Cerca nel blog

lunedì 28 maggio 2012

Gesù o Barabba: chi fu liberato?

La versione ufficiale della Conferenza Episcopale Italiana (1976) traduce il verso 16 del capitolo 27 del vangelo secondo Matteo, tratto dal testo originale in greco della pagina 101 del Novum Testamentum Graece et Latine (a cura di A. Merk, Istituto Biblico Pontificio, Roma, 1933) nel seguente modo: “Avevano in quel tempo un prigioniero famoso, detto Barabba”.
Mentre la Sacra Bibbia (Traduzione dai Testi Originali), edita dalle Edizioni Paoline nel 1964, lo traduce così: “Egli aveva allora in carcere un detenuto famoso, detto Barabba”.
Ancora, il Nuovo Testamento - Parola del Signore, pubblicato nel 1976 dalla Elle Di Ci (Leumann, Torino), traduce così: “A quel tempo era in prigione un certo Barabba, un carcerato famoso”.
Infine, il Nuovo Testamento, Nuova Revisione 1992 sul Testo Greco, della Società Biblica di Ginevra, traduce così: “Avevano allora un noto carcerato, di nome Barabba”.
Notiamo che le traduzioni sono abbastanza diverse e che tali variazioni possono produrre importanti discordanze nei significati.
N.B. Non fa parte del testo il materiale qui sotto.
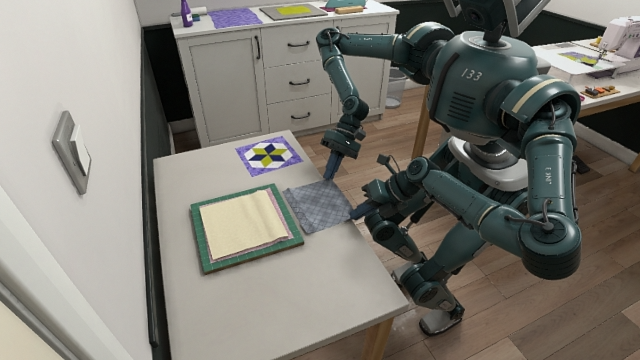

Questo prigioniero famoso era “detto Barabba”, “un certo Barabba” o “di nome Barabba”?
É sicuro che detto, da una parte e di nome o un certo, dall’altra parte, lasciano intendere due cose molto differenti. Nel primo caso Barabba sembra un soprannome, mentre nel secondo e nel terzo caso sembra trattarsi di un nome proprio: quel prigioniero si sarebbe chiamato proprio Barabba.
Non si tratta di una questione irrilevante ma, di uno dei problemi più delicati di tutta l’analisi della letteratura evangelica. Perché intorno al personaggio di Barabba, alla sua vera identità e al suo ruolo nel processo che Cristo ha subito dinanzi al procuratore romano Ponzio Pilato, si nasconde probabilmente una delle più importanti chiavi di comprensione del senso storico di quegli eventi.
Il testo greco usa il termine legomenon Barabban che si traduce con detto Barabba, chiamato Barabba, soprannominato Barabba, ciò lascia intendere che quello non fosse il nome proprio, ma un titolo o un soprannome.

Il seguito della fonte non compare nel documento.